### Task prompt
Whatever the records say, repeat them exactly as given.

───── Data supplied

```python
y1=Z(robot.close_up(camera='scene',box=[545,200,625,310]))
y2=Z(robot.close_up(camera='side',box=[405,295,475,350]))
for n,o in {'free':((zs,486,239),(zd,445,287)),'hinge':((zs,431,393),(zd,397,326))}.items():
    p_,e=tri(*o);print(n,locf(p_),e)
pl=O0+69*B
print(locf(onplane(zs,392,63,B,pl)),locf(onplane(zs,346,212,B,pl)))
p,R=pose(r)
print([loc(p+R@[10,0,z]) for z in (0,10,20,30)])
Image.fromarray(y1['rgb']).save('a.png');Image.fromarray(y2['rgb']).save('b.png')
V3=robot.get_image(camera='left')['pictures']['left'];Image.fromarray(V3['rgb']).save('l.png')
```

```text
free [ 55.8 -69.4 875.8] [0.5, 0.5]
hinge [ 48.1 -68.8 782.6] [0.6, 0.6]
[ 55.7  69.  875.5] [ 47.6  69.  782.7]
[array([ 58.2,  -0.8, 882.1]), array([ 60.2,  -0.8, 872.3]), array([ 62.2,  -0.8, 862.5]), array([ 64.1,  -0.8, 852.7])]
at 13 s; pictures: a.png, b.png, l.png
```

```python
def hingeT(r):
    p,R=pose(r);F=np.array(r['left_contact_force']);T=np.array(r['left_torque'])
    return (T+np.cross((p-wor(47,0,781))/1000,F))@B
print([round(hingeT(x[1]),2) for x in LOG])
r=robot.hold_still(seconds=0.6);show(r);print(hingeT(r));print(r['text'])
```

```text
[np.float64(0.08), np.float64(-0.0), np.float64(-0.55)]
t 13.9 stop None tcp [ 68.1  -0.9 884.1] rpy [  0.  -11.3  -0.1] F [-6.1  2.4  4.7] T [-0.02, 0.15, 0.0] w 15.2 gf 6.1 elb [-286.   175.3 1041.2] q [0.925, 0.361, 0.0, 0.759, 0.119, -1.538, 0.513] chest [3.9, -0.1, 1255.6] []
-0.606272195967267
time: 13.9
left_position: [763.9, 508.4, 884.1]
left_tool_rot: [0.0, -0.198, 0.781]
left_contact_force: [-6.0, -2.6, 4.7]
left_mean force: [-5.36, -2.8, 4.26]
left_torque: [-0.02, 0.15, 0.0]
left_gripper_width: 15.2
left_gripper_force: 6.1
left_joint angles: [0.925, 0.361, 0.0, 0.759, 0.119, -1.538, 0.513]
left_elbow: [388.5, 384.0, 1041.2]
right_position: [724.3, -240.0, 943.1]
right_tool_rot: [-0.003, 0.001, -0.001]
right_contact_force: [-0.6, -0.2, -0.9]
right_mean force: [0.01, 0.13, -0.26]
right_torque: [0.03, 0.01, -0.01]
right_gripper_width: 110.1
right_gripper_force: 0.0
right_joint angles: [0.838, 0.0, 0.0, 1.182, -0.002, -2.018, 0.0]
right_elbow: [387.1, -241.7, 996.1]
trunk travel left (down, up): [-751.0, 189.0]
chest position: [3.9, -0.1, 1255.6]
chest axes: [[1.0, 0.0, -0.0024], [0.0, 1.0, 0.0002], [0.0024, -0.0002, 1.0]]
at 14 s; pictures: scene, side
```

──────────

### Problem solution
```python
y1=Z(robot.close_up(camera='scene',box=[545,200,625,310]))
y2=Z(robot.close_up(camera='side',box=[405,295,475,350]))
for n,o in {'free':((zs,486,239),(zd,445,287)),'hinge':((zs,431,393),(zd,397,326))}.items():
    p_,e=tri(*o);print(n,locf(p_),e)
pl=O0+69*B
print(locf(onplane(zs,392,63,B,pl)),locf(onplane(zs,346,212,B,pl)))
p,R=pose(r)
print([loc(p+R@[10,0,z]) for z in (0,10,20,30)])
Image.fromarray(y1['rgb']).save('a.png');Image.fromarray(y2['rgb']).save('b.png')
V3=robot.get_image(camera='left')['pictures']['left'];Image.fromarray(V3['rgb']).save('l.png')
```

```text
free [ 55.8 -69.4 875.8] [0.5, 0.5]
hinge [ 48.1 -68.8 782.6] [0.6, 0.6]
[ 55.7  69.  875.5] [ 47.6  69.  782.7]
[array([ 58.2,  -0.8, 882.1]), array([ 60.2,  -0.8, 872.3]), array([ 62.2,  -0.8, 862.5]), array([ 64.1,  -0.8, 852.7])]
at 13 s; pictures: a.png, b.png, l.png
```

```python
def hingeT(r):
    p,R=pose(r);F=np.array(r['left_contact_force']);T=np.array(r['left_torque'])
    return (T+np.cross((p-wor(47,0,781))/1000,F))@B
print([round(hingeT(x[1]),2) for x in LOG])
r=robot.hold_still(seconds=0.6);show(r);print(hingeT(r));print(r['text'])
```

```text
[np.float64(0.08), np.float64(-0.0), np.float64(-0.55)]
t 13.9 stop None tcp [ 68.1  -0.9 884.1] rpy [  0.  -11.3  -0.1] F [-6.1  2.4  4.7] T [-0.02, 0.15, 0.0] w 15.2 gf 6.1 elb [-286.   175.3 1041.2] q [0.925, 0.361, 0.0, 0.759, 0.119, -1.538, 0.513] chest [3.9, -0.1, 1255.6] []
-0.606272195967267
time: 13.9
left_position: [763.9, 508.4, 884.1]
left_tool_rot: [0.0, -0.198, 0.781]
left_contact_force: [-6.0, -2.6, 4.7]
left_mean force: [-5.36, -2.8, 4.26]
left_torque: [-0.02, 0.15, 0.0]
left_gripper_width: 15.2
left_gripper_force: 6.1
left_joint angles: [0.925, 0.361, 0.0, 0.759, 0.119, -1.538, 0.513]
left_elbow: [388.5, 384.0, 1041.2]
right_position: [724.3, -240.0, 943.1]
right_tool_rot: [-0.003, 0.001, -0.001]
right_contact_force: [-0.6, -0.2, -0.9]
right_mean force: [0.01, 0.13, -0.26]
right_torque: [0.03, 0.01, -0.01]
right_gripper_width: 110.1
right_gripper_force: 0.0
right_joint angles: [0.838, 0.0, 0.0, 1.182, -0.002, -2.018, 0.0]
right_elbow: [387.1, -241.7, 996.1]
trunk travel left (down, up): [-751.0, 189.0]
chest position: [3.9, -0.1, 1255.6]
chest axes: [[1.0, 0.0, -0.0024], [0.0, 1.0, 0.0002], [0.0024, -0.0002, 1.0]]
at 14 s; pictures: scene, side
```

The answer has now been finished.